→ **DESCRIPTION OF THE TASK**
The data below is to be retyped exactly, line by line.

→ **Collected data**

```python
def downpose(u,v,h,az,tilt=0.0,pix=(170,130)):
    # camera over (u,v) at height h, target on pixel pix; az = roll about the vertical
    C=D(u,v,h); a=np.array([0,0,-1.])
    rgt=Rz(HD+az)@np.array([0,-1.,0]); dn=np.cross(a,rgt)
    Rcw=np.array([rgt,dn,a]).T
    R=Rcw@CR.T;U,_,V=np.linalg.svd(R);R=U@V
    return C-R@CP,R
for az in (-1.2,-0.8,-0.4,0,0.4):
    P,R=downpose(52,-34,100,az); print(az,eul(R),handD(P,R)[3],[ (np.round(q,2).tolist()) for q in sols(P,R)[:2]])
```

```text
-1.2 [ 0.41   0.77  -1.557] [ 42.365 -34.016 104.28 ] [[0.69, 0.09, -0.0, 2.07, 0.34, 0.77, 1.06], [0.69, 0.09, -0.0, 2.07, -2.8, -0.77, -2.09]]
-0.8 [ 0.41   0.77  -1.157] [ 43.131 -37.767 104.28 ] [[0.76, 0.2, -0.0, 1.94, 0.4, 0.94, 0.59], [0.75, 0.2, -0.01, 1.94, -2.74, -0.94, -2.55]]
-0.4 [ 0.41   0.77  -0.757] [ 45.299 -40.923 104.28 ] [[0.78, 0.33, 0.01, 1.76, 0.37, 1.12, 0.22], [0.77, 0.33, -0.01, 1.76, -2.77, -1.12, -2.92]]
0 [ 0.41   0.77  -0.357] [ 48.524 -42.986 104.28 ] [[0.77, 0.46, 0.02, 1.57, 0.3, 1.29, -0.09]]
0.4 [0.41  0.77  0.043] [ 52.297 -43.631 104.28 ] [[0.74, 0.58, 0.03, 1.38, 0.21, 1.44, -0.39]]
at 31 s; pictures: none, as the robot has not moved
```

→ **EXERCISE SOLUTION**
```python
def downpose(u,v,h,az,tilt=0.0,pix=(170,130)):
    # camera over (u,v) at height h, target on pixel pix; az = roll about the vertical
    C=D(u,v,h); a=np.array([0,0,-1.])
    rgt=Rz(HD+az)@np.array([0,-1.,0]); dn=np.cross(a,rgt)
    Rcw=np.array([rgt,dn,a]).T
    R=Rcw@CR.T;U,_,V=np.linalg.svd(R);R=U@V
    return C-R@CP,R
for az in (-1.2,-0.8,-0.4,0,0.4):
    P,R=downpose(52,-34,100,az); print(az,eul(R),handD(P,R)[3],[ (np.round(q,2).tolist()) for q in sols(P,R)[:2]])
```

```text
-1.2 [ 0.41   0.77  -1.557] [ 42.365 -34.016 104.28 ] [[0.69, 0.09, -0.0, 2.07, 0.34, 0.77, 1.06], [0.69, 0.09, -0.0, 2.07, -2.8, -0.77, -2.09]]
-0.8 [ 0.41   0.77  -1.157] [ 43.131 -37.767 104.28 ] [[0.76, 0.2, -0.0, 1.94, 0.4, 0.94, 0.59], [0.75, 0.2, -0.01, 1.94, -2.74, -0.94, -2.55]]
-0.4 [ 0.41   0.77  -0.757] [ 45.299 -40.923 104.28 ] [[0.78, 0.33, 0.01, 1.76, 0.37, 1.12, 0.22], [0.77, 0.33, -0.01, 1.76, -2.77, -1.12, -2.92]]
0 [ 0.41   0.77  -0.357] [ 48.524 -42.986 104.28 ] [[0.77, 0.46, 0.02, 1.57, 0.3, 1.29, -0.09]]
0.4 [0.41  0.77  0.043] [ 52.297 -43.631 104.28 ] [[0.74, 0.58, 0.03, 1.38, 0.21, 1.44, -0.39]]
at 31 s; pictures: none, as the robot has not moved
```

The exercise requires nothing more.